Lieutenant Perry Scope, commanding the X-class flotilla, was sitting in his comfortable office on the mother-ship Ozark, when I entered with a letter from the Secretary of the Navy, giving me permission to go on board a United States submarine. Without such authorization no civilian may set foot on the narrow decks of our undersea destroyers, though he may visit a battleship with no more formality than walking into a public park.

"We're too small and full of machinery to hold a crowd," explained the lieutenant, "and the crowd wouldn't enjoy it if they came. There are no nice white decks for the girls to dance on or fourteen-inch guns for them to sit on while they have their pictures taken. Besides, everything's oily; you'd better put on a suit of overalls instead of those white flannels.”

There were plenty of spare overalls on the Ozark, for she was the mother-ship of a family of six young submarines. Built as a coast-defense monitor shortly after the Spanish War, she had long since been retired from the fighting-line, and was now the floating headquarters, dormitory, hospital, machine-shop, bakery, and general store for the six officers and the hundred and fifty men of the flotilla.

Moored alongside the parent-ship, the submarine X-4 was filling her fuel-tanks with oil through a pipe-line, in preparation for the day's cruise and target-practice which I was to be lucky enough to witness. Two hundred fifty feet long, flat-decked and straight-stemmed, she looked, except for the lack of funnels, much more like a surface-going torpedo-boat than the landsman's conventional idea of a submarine.

"I thought she would be cigar-shaped," I said as we went on board.

"She is underneath," answered Lieutenant Scope. "What you see is only a light-weight superstructure or false hull built

over the real one. See those holes in the superstructure, just above the water line? They are to flood it with whenever we submerge; otherwise the water pressure would crush in these thin steel plates like veneering. But the superstructure makes us much more seaworthy for surface work, gives us a certain amount of deckroom, and stowage-space for various useful articles."

Part of the deck rose straight into the air, like the top of a freight-elevator coming up through the sidewalk. Beneath the canopy thus formed was a short-barreled, three-inch gun.

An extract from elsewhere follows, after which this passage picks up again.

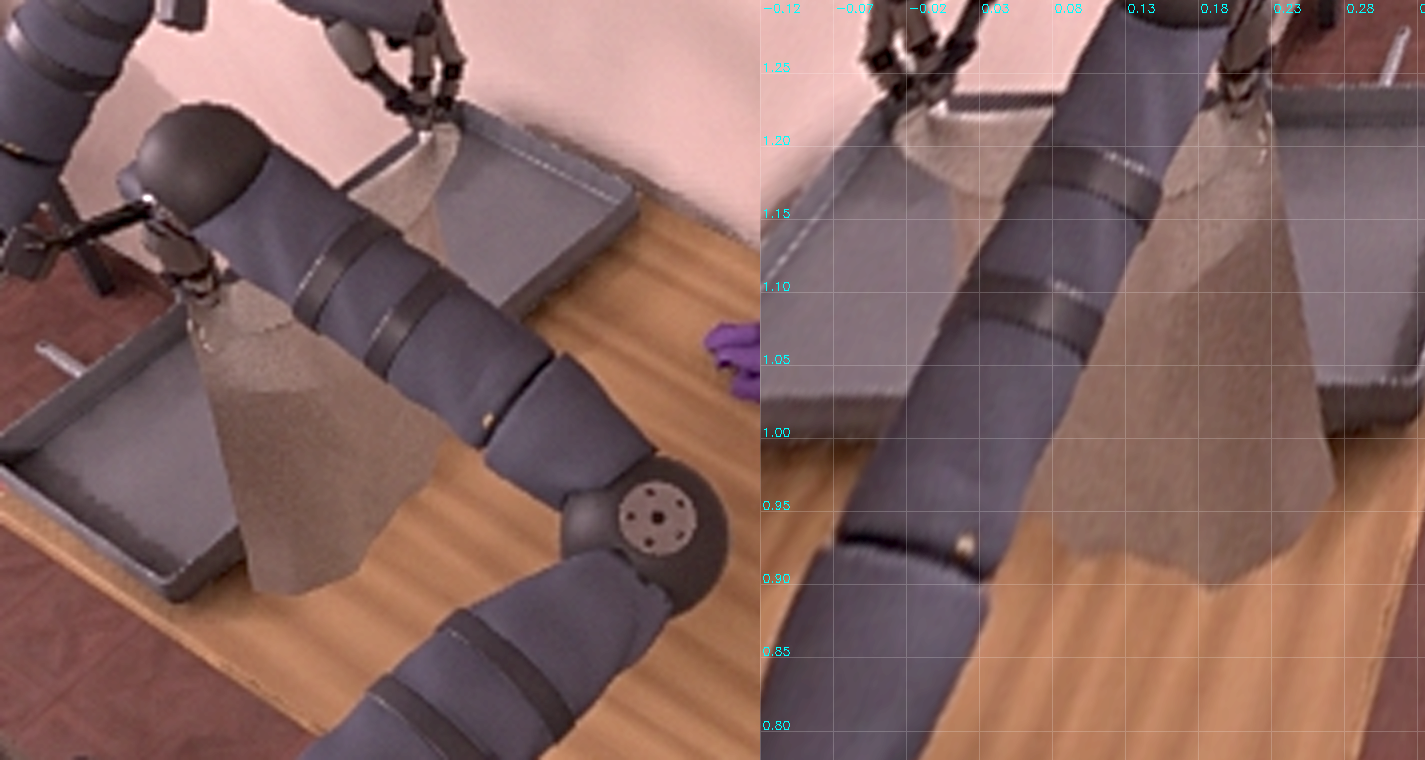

“Fires a twelve-pound shell, like the field-pieces the landingparties take ashore from the battleships," explained the naval officer, as he trained the vicious-looking little cannon all around the compass. "Small enough to be handy, big enough to sink any merchant ship afloat, or smash anything that flies." Here he pointed the muzzle straight up as if gunning for hostile aeroplanes.

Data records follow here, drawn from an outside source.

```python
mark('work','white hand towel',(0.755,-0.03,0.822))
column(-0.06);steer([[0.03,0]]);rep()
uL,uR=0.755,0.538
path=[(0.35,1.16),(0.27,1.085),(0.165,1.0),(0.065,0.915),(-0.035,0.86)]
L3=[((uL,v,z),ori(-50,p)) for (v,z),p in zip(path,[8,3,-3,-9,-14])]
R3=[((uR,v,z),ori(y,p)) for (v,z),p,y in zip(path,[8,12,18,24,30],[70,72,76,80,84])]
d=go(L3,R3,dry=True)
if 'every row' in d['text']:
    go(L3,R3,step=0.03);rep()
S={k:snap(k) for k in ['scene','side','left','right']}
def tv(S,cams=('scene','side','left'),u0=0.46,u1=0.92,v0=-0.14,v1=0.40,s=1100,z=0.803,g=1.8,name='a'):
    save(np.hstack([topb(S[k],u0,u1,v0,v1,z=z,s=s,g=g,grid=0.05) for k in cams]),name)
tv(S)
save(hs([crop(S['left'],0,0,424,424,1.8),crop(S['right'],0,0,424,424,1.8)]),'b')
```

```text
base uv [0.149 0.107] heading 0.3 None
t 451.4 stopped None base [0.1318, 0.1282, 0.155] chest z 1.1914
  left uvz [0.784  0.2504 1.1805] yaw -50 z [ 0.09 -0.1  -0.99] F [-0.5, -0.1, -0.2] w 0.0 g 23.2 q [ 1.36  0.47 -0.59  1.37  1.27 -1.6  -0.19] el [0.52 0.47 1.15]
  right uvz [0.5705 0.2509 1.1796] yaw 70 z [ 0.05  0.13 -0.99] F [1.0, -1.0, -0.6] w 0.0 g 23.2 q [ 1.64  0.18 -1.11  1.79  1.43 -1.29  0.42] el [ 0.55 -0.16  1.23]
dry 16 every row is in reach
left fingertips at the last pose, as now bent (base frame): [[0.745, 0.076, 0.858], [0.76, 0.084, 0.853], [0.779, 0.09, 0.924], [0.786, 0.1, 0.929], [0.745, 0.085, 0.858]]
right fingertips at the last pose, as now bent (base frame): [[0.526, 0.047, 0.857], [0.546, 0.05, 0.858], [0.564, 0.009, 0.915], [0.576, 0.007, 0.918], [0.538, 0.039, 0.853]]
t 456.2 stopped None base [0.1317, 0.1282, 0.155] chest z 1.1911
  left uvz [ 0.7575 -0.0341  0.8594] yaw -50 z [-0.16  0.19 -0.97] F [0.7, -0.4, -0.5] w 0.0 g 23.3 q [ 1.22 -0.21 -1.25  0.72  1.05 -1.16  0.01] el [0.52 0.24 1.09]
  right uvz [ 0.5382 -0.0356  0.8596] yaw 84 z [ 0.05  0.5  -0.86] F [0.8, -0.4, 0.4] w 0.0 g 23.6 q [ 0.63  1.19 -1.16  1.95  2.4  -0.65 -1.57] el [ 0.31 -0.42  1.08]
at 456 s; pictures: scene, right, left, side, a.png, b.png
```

"And please observe," he concluded, as the gun sank into its lair again, “how that armored hatch-cover protects the gun-crew from shrapnel or falling bombs."

"She isn't a submarine at all," I replied presently, as the X-4 swept on down the coast at a good twenty-two knots, her foredeck buried in foam and the sea-breeze singing through the antennæ of her wireless. "She's nothing but a big motorboat."

"And she has some big motors," replied the lieutenant. "Better step below and have a look at them."

I went down through the open hatchway to the interior of the boat and aft to the engine-room. There I found two long, manycylindered oil-engines of strange design, presided over by a big blond engineer whose grease-spotted dungarees gave no hint of his rating.

"What kind of machines are these?" I shouted above the roar of the engines. "And why do you need two of them?" "Diesel heavy-oil engines," he answered. "One for each propeller."

"What is the difference between one of these and the gasoline engine of a motor-car? I know a little about that."